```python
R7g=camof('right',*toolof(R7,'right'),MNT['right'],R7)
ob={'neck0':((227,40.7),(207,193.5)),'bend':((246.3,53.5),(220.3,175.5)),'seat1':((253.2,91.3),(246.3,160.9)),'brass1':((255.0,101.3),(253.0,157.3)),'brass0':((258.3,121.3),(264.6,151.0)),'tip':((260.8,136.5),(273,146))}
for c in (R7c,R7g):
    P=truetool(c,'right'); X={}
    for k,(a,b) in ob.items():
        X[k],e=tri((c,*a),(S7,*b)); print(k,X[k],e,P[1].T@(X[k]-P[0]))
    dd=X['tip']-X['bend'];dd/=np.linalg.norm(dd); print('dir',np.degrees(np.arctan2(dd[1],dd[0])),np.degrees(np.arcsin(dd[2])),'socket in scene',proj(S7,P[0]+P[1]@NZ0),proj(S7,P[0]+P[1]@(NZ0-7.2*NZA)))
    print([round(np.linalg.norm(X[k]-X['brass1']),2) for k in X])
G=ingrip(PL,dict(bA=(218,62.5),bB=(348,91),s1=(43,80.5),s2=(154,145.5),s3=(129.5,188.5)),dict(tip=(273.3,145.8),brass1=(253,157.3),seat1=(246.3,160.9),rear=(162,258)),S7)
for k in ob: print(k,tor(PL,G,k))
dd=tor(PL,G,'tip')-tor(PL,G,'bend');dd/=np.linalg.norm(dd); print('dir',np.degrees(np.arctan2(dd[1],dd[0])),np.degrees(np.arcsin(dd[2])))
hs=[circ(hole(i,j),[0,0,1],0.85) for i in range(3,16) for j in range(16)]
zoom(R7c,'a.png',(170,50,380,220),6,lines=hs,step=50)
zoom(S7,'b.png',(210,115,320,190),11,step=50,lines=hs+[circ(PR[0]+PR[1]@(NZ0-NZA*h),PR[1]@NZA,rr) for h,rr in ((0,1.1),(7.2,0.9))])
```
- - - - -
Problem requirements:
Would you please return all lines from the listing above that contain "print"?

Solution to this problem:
        X[k],e=tri((c,*a),(S7,*b)); print(k,X[k],e,P[1].T@(X[k]-P[0]))
    dd=X['tip']-X['bend'];dd/=np.linalg.norm(dd); print('dir',np.degrees(np.arctan2(dd[1],dd[0])),np.degrees(np.arcsin(dd[2])),'socket in scene',proj(S7,P[0]+P[1]@NZ0),proj(S7,P[0]+P[1]@(NZ0-7.2*NZA)))
    print([round(np.linalg.norm(X[k]-X['brass1']),2) for k in X])
for k in ob: print(k,tor(PL,G,k))
dd=tor(PL,G,'tip')-tor(PL,G,'bend');dd/=np.linalg.norm(dd); print('dir',np.degrees(np.arctan2(dd[1],dd[0])),np.degrees(np.arcsin(dd[2])))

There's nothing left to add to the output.